The march had been grueling, John and Hazner assigned to the rear of the regimental column to prod the men along, and when necessary to sign off permission for men too exhausted, or sick, to fall out of the line of march. Between yesterday's battle and the stragglers, the regiment was down to less than half of what it had been only three days ago.
He tried to close his eyes, to sleep as Hazner did, but couldn't Finally he reached into his haversack and pulled out a small leather-bound volume. Elizabeth had given it to him on the day he left for the war, and the mere touch of it made him smile, remembering how she had kissed the book before handing it to him, asking him to write often, that it would be the way in which they could still touch each other. She had fancied him to be a writer, and the thought of it made him smile. She who loved Scott Hugo, and Dickens fancied that perhaps he would become such as well.
He opened the volume up and skimmed through it The first months of his journal were filled with pages of neatly written notes, vignettes when the world still seemed so young and innocent… a snowfall in camp and how the boys from the hot bottomlands of Carolina had frolicked… the first shock of battle before Richmond… the strange night after Fredericksburg when the Northern Lights appeared*-a sign of the Norse gods gathering in the souls of the slain- and then long weeks of nothing, just blank pages.

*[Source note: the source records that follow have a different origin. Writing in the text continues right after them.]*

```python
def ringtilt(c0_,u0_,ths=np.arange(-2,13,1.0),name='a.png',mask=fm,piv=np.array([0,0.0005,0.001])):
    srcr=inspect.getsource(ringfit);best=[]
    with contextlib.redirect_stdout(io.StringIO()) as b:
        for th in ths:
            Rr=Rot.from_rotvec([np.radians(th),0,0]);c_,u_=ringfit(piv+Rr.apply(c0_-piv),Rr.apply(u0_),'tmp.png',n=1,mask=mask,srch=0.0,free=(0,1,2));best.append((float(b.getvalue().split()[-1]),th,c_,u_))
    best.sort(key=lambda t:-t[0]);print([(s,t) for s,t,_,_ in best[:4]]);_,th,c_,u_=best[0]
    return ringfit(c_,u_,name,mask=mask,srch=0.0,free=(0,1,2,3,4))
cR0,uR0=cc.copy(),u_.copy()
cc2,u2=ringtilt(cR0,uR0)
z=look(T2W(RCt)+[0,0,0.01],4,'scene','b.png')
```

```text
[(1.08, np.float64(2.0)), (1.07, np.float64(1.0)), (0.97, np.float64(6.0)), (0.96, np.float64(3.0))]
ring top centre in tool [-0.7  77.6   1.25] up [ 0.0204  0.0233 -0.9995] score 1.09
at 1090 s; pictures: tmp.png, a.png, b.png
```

He fumbled for a pencil in his haversack and rested the volume in his lap, looking off across the fields, the shadows of men covering the ground, the warm, pleasant smell of wood smoke and coffee, so reminiscent of a world of long ago.
"My dearest Elizabeth," he wrote, hesitated, then scratched me line out No, this is just for myself..
"I am in Maryland tonight" he began again, now writing for himself. "At least I think that is where we are. It gets confusing at times with all the marching. A long one today, twenty miles or more. Tomorrow there will be another fight; if not tomorrow, then the day after.
"Why I am here I can no longer say with any certainty. There was a time, long ago, when I believed, but in what I can no longer say. All I long for is for this to end, to go home, and to somehow leave behind all that I have seen, to forget all that I have felt I feel a shadow walking beside me, filling my nights with coldness. If I live, perhaps there will be a day when we will speak of these times with pride, but will I be there? And if not what will be then said of me? What will you say, Elizabeth, if I do not return? Will you remember me? Will you wait for me across the long years of your life, or will memory fade and one day you will seek warmth, seek love with another?"
He stopped for a moment pencil raised, ready to scratch out the last line. What if I die, and she reads that?
No, let her. Fine for others to hide their fears with noble sentiments, but this is my life, the only one I shall ever have. There is no romance in this agony, and those who speak of glory rarely have seen the truth of it
He looked back down at the page.
"I wish I could fool myself into believing that what I do matters," he wrote. "But does it? Why did this war have to come into my life? Why now? Elizabeth, I would trade, in ah instant, all of this for just a day, a night as it once was, as it should have been for us. I care not for what others speak of, of all the things we now say caused this war. I just long to go home… but I cannot… and I fear I never will.
"I just want to live. If I should survive this, all I ask is for you to stay by my side, for us to grow old together in peace."